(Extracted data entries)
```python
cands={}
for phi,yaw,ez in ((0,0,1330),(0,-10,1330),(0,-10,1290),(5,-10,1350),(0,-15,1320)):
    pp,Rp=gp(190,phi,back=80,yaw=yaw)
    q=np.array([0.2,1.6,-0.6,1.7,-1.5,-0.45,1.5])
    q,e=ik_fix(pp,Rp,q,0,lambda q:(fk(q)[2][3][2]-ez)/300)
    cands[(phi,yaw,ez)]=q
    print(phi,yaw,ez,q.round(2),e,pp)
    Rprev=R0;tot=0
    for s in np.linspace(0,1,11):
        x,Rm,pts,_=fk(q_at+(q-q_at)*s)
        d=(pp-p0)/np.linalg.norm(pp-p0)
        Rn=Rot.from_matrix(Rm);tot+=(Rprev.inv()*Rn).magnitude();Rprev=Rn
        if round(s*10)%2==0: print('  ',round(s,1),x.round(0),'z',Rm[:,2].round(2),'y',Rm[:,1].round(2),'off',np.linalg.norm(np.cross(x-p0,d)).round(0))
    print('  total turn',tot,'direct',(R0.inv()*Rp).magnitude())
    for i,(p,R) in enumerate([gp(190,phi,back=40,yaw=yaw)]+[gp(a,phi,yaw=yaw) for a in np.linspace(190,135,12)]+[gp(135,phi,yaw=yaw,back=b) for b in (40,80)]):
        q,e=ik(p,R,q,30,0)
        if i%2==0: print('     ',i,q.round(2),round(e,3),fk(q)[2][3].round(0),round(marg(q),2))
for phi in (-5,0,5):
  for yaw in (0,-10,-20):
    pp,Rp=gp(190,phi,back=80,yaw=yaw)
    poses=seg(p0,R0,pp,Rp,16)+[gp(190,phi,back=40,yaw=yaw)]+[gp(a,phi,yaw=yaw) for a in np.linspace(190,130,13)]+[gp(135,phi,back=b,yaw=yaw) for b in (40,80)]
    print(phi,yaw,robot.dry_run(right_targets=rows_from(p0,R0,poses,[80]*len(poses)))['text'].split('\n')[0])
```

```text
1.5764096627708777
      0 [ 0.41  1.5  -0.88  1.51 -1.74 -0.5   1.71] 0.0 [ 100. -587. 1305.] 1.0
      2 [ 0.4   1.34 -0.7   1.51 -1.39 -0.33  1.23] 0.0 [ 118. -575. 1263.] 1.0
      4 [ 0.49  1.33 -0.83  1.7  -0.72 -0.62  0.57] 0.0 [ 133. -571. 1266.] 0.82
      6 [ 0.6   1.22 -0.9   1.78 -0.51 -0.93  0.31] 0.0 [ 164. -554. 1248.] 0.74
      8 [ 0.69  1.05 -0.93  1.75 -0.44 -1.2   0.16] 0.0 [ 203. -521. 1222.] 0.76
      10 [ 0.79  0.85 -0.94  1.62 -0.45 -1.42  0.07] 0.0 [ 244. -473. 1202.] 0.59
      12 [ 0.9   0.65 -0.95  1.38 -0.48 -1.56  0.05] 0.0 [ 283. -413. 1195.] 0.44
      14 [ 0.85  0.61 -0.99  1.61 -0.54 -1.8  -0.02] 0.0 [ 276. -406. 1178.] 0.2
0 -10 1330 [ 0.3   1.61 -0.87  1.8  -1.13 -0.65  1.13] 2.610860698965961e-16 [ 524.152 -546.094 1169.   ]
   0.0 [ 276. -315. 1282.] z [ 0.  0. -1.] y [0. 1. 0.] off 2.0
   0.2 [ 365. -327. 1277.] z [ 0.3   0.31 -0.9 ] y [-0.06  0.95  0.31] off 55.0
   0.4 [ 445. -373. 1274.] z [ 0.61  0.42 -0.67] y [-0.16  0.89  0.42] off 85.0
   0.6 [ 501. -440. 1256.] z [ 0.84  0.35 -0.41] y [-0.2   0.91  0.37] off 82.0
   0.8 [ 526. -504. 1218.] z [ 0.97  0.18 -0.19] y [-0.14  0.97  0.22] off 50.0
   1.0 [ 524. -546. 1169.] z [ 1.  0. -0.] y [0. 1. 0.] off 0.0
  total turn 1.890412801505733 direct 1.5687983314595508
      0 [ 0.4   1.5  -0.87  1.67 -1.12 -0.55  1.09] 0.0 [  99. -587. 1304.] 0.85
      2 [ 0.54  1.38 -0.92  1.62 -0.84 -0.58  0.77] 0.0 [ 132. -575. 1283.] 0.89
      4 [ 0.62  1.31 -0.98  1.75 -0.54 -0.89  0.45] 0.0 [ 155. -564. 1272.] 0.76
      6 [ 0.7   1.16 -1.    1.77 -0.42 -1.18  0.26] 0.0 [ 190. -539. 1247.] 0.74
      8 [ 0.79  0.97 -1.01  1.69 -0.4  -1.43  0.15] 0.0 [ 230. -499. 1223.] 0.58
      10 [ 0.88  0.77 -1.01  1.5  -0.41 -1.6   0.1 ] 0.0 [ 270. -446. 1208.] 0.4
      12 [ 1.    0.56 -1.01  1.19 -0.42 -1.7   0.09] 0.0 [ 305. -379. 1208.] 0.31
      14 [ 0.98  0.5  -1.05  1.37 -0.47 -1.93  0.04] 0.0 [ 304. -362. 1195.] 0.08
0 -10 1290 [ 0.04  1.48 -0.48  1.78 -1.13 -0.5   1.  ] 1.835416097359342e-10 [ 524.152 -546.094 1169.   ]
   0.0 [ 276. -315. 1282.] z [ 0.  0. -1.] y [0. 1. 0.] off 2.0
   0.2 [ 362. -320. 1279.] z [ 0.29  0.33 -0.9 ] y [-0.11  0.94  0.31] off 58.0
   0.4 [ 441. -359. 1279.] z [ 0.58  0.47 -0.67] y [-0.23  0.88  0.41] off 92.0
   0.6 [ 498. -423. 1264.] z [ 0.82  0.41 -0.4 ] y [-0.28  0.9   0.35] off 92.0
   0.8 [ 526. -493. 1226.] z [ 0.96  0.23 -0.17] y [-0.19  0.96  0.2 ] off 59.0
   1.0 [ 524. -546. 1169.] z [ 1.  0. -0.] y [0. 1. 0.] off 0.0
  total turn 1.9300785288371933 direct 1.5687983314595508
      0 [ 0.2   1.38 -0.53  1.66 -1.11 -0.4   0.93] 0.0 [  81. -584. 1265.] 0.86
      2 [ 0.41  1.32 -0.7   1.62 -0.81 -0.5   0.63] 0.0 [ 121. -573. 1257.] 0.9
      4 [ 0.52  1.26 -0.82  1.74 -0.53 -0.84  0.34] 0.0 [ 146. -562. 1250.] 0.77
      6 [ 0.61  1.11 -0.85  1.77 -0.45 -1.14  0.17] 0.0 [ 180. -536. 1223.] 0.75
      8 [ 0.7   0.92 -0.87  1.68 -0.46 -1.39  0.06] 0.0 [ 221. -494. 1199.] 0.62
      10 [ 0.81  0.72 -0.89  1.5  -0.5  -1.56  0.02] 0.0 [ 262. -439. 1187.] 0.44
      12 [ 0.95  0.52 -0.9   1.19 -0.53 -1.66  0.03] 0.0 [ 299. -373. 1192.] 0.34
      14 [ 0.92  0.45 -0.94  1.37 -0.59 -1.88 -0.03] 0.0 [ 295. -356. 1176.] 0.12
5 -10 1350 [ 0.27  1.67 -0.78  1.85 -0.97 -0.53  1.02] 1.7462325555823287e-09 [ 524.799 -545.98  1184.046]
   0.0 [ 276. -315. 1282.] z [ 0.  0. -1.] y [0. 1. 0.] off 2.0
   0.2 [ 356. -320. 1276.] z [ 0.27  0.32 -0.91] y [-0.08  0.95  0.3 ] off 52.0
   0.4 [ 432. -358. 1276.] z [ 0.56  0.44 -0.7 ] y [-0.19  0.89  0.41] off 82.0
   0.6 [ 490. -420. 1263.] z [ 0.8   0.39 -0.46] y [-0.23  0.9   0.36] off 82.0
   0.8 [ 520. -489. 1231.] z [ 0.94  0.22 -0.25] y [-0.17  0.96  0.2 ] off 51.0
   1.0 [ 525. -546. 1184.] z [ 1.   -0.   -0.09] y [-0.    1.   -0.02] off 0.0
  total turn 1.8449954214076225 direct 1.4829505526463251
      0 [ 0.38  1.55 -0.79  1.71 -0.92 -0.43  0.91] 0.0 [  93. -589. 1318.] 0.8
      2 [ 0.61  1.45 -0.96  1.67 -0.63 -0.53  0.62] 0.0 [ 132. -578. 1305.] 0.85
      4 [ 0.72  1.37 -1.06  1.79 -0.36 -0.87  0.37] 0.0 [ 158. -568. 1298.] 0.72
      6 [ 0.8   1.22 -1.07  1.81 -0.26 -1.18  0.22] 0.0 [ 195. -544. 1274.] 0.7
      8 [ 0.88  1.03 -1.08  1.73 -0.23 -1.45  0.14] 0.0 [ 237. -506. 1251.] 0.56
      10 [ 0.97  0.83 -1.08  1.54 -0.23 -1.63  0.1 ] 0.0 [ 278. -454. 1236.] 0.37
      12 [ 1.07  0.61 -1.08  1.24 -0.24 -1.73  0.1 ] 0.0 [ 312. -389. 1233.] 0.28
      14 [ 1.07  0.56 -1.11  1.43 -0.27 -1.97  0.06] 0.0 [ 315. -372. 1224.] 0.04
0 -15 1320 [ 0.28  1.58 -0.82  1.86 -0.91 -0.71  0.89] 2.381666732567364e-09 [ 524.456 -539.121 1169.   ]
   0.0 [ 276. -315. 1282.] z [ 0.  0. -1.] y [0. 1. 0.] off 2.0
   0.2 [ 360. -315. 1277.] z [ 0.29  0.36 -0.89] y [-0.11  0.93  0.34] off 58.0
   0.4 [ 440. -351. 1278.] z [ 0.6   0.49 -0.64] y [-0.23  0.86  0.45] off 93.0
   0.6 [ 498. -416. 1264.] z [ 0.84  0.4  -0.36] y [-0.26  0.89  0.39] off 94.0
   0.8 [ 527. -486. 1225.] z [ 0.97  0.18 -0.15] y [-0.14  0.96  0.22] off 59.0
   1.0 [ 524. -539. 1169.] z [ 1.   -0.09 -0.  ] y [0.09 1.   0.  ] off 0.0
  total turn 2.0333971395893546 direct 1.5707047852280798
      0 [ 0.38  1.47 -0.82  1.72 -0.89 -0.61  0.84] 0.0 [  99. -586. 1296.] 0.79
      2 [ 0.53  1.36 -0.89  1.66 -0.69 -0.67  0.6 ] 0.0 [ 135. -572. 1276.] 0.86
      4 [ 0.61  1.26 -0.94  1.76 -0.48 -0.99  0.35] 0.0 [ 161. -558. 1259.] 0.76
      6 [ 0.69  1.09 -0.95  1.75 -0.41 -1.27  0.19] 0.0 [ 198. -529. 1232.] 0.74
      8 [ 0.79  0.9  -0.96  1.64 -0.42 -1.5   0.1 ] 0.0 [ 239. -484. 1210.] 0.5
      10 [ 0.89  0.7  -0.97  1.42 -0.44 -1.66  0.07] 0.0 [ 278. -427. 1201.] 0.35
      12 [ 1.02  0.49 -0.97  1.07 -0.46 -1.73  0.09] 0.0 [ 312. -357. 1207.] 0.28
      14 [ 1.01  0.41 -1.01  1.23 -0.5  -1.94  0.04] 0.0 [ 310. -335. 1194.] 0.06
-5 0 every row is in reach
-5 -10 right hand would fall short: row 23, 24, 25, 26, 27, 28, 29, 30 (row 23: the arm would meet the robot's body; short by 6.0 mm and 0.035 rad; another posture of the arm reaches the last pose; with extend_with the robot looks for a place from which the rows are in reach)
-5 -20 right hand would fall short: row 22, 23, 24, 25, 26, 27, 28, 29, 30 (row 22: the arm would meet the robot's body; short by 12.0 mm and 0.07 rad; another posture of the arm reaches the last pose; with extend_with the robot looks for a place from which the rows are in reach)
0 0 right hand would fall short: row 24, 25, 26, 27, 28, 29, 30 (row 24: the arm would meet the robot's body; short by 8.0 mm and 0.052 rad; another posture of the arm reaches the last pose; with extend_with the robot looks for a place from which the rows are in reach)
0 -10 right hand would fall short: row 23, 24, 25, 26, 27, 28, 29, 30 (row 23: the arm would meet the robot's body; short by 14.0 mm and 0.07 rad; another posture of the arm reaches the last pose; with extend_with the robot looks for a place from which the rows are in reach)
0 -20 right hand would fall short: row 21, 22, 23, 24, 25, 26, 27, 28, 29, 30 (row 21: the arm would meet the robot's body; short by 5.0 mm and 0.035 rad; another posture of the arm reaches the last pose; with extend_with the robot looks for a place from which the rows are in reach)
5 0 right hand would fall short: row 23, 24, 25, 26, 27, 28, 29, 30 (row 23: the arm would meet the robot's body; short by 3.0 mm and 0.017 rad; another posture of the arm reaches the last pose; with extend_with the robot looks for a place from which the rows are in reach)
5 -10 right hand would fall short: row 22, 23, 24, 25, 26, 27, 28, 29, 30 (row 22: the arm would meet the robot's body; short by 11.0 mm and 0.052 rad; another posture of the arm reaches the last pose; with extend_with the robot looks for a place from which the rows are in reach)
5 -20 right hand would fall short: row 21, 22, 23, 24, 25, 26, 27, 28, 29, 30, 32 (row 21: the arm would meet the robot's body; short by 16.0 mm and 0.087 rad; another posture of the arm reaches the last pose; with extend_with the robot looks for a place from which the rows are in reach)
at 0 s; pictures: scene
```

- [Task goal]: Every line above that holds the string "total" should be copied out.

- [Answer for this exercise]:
    print('  total turn',tot,'direct',(R0.inv()*Rp).magnitude())
  total turn 1.890412801505733 direct 1.5687983314595508
  total turn 1.9300785288371933 direct 1.5687983314595508
  total turn 1.8449954214076225 direct 1.4829505526463251
  total turn 2.0333971395893546 direct 1.5707047852280798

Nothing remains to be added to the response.